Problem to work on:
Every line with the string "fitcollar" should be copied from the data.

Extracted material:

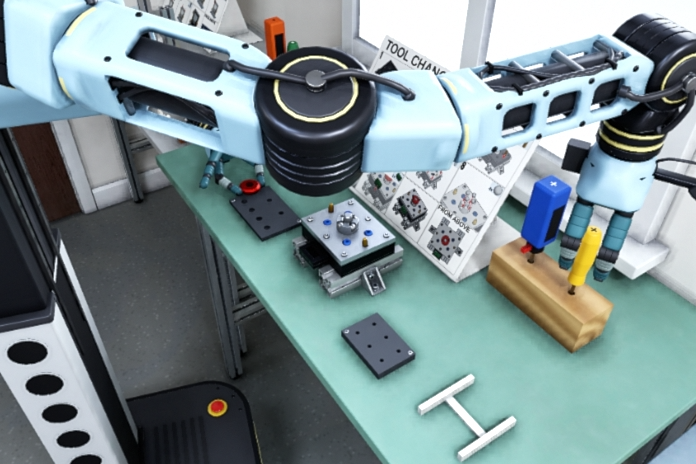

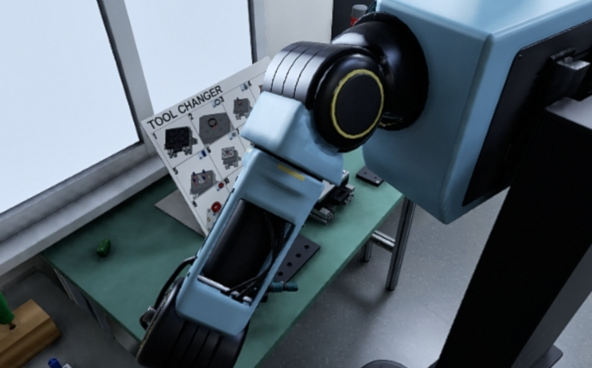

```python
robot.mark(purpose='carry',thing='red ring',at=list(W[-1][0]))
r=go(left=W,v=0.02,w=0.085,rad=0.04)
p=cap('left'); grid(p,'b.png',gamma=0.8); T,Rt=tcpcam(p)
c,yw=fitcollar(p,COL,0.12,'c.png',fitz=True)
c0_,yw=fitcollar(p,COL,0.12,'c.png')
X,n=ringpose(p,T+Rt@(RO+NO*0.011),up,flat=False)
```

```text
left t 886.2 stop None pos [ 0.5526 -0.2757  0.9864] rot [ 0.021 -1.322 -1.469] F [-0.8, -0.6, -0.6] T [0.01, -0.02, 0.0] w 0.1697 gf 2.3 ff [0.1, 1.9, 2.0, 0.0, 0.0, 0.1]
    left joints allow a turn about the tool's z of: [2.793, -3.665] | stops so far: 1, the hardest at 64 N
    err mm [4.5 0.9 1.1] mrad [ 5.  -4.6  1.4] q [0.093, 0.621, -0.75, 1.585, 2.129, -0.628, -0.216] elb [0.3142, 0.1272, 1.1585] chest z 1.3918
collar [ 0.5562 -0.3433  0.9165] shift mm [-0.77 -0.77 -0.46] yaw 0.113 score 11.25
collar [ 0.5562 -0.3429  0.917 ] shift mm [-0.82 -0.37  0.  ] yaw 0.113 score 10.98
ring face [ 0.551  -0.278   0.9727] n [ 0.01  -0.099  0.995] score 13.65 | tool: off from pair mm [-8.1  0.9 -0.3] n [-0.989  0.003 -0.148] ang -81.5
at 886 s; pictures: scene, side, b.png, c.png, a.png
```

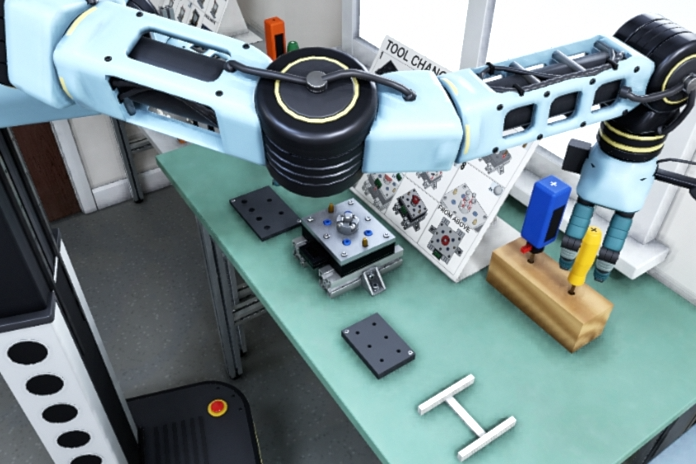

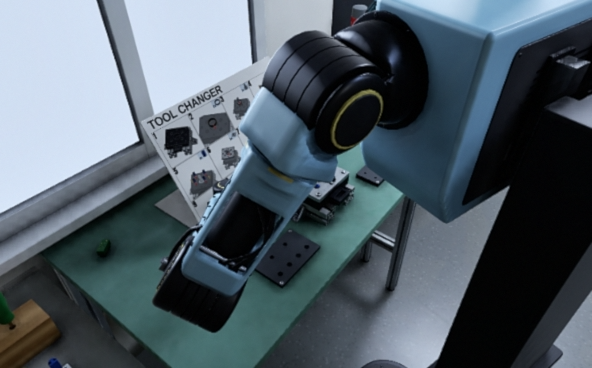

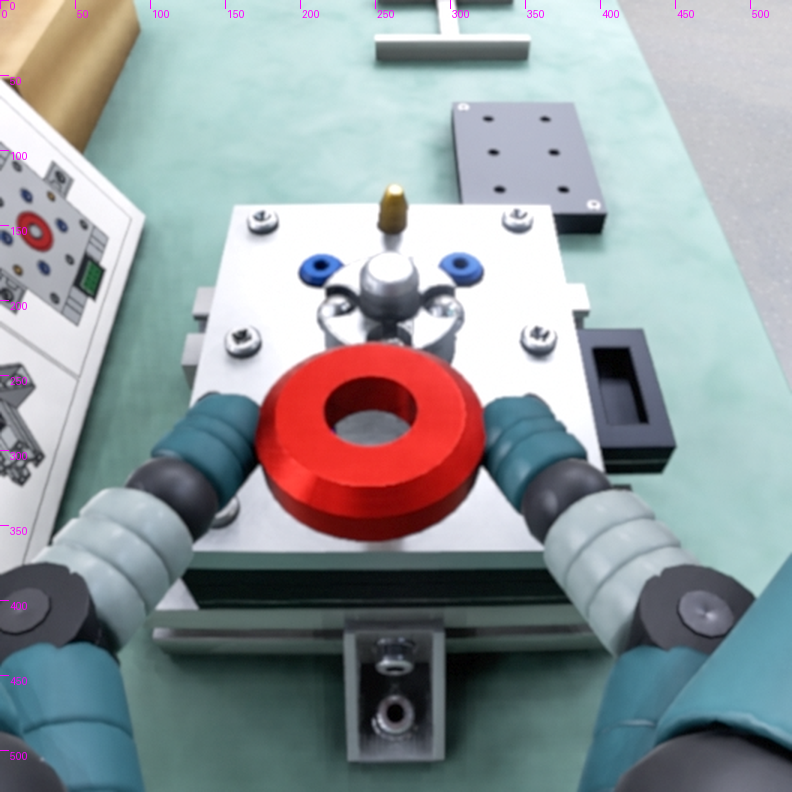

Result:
c,yw=fitcollar(p,COL,0.12,'c.png',fitz=True)
c0_,yw=fitcollar(p,COL,0.12,'c.png')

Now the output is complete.